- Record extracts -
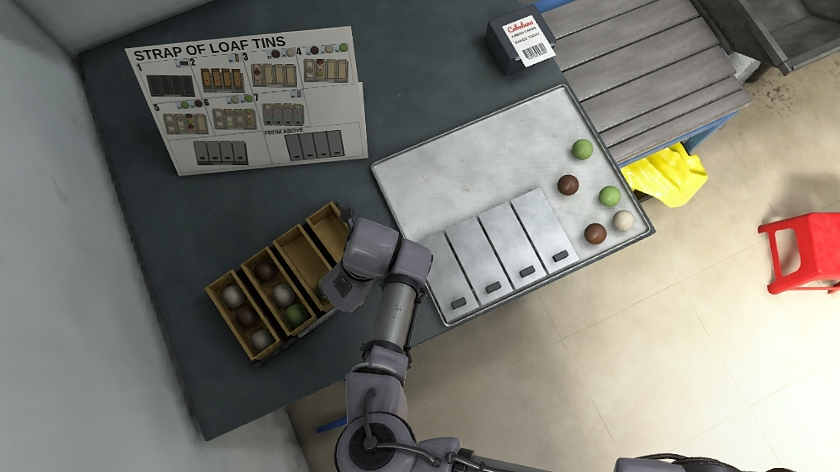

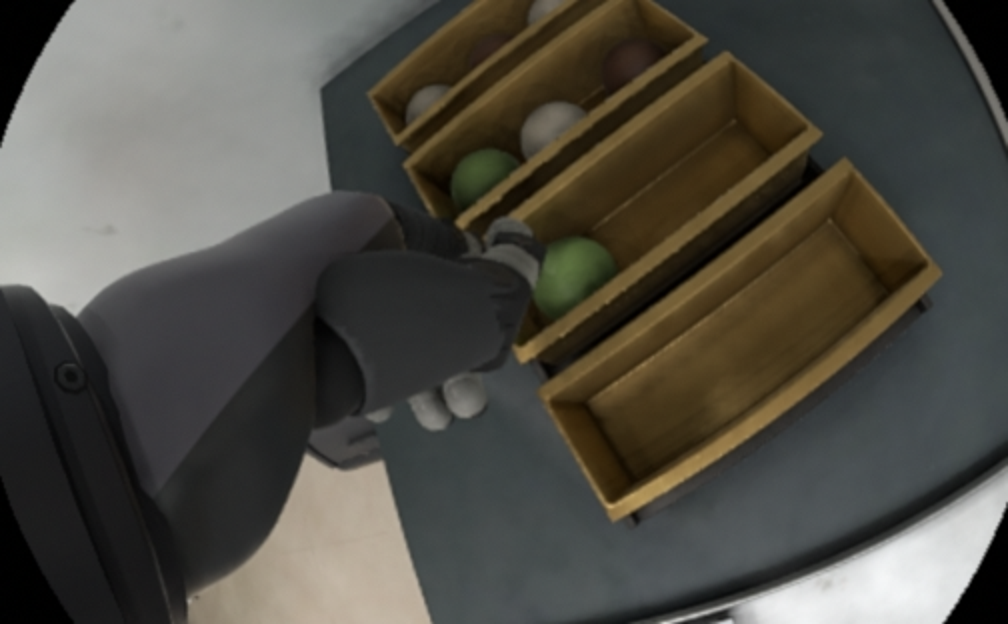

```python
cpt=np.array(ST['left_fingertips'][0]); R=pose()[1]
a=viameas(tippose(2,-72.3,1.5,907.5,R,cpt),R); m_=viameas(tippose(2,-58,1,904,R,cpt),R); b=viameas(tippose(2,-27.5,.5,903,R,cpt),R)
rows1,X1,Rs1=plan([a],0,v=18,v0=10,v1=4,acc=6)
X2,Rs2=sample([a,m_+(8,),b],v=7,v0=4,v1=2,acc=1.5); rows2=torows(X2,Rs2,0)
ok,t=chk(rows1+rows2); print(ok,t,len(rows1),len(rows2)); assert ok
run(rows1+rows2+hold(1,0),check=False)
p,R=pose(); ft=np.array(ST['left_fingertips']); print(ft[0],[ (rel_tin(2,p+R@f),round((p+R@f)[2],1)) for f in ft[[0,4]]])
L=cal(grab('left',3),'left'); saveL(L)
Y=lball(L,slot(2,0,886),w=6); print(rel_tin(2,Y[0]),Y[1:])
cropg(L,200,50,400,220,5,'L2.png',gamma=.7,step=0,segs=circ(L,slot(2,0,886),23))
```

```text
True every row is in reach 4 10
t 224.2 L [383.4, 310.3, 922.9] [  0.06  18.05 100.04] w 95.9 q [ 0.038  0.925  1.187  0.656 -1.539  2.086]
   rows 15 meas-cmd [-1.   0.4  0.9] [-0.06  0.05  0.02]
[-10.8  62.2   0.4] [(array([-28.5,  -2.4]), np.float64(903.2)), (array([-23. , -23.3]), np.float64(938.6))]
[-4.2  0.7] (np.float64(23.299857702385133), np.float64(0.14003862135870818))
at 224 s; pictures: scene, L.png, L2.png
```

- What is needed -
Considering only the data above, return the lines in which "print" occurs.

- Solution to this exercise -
ok,t=chk(rows1+rows2); print(ok,t,len(rows1),len(rows2)); assert ok
p,R=pose(); ft=np.array(ST['left_fingertips']); print(ft[0],[ (rel_tin(2,p+R@f),round((p+R@f)[2],1)) for f in ft[[0,4]]])
Y=lball(L,slot(2,0,886),w=6); print(rel_tin(2,Y[0]),Y[1:])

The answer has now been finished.